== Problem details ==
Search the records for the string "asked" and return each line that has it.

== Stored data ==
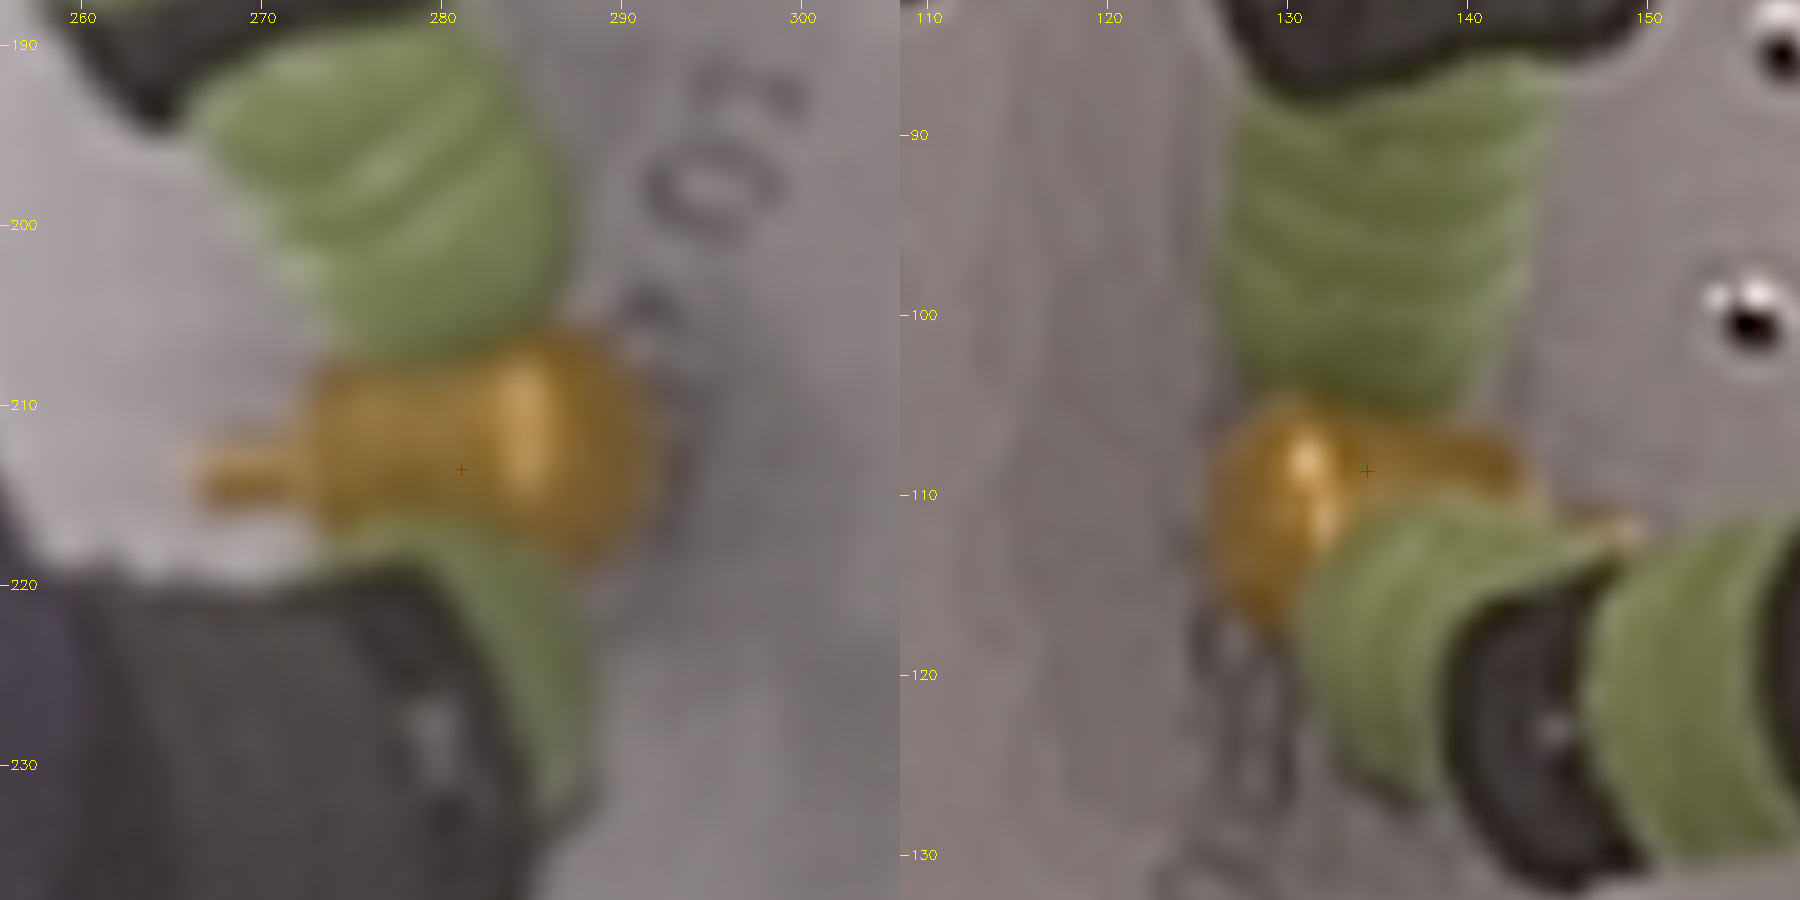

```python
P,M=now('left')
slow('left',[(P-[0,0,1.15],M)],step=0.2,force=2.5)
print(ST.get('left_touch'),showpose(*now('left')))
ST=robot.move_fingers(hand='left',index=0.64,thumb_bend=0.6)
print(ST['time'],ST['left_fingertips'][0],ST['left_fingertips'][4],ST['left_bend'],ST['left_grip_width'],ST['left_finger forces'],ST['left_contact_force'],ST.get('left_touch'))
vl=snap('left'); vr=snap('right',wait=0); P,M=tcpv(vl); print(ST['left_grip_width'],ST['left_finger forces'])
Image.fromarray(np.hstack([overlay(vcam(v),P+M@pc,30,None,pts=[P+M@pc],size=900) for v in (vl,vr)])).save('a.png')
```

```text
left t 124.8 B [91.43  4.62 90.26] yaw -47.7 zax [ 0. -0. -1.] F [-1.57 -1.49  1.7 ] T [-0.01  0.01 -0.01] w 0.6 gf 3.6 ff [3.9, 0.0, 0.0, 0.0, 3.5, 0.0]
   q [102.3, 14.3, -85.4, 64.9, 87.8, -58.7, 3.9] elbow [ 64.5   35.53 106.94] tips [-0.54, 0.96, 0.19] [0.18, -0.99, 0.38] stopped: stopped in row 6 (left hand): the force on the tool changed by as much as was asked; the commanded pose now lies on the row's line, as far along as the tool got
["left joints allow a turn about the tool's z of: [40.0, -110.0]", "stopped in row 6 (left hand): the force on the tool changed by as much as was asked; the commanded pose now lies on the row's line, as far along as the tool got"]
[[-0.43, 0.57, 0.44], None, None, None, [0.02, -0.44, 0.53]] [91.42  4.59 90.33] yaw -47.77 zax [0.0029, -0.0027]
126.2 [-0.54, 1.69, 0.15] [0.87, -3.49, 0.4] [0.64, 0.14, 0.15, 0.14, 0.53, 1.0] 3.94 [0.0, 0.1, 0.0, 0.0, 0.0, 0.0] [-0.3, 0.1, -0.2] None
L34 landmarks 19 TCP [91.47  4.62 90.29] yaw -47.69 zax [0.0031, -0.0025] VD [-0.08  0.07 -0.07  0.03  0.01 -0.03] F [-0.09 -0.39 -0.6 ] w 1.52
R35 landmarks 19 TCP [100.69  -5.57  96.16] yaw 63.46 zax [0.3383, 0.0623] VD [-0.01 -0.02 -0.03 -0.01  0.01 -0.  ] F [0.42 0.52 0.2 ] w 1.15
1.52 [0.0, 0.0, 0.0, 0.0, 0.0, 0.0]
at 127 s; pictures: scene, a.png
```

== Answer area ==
   q [102.3, 14.3, -85.4, 64.9, 87.8, -58.7, 3.9] elbow [ 64.5   35.53 106.94] tips [-0.54, 0.96, 0.19] [0.18, -0.99, 0.38] stopped: stopped in row 6 (left hand): the force on the tool changed by as much as was asked; the commanded pose now lies on the row's line, as far along as the tool got
["left joints allow a turn about the tool's z of: [40.0, -110.0]", "stopped in row 6 (left hand): the force on the tool changed by as much as was asked; the commanded pose now lies on the row's line, as far along as the tool got"]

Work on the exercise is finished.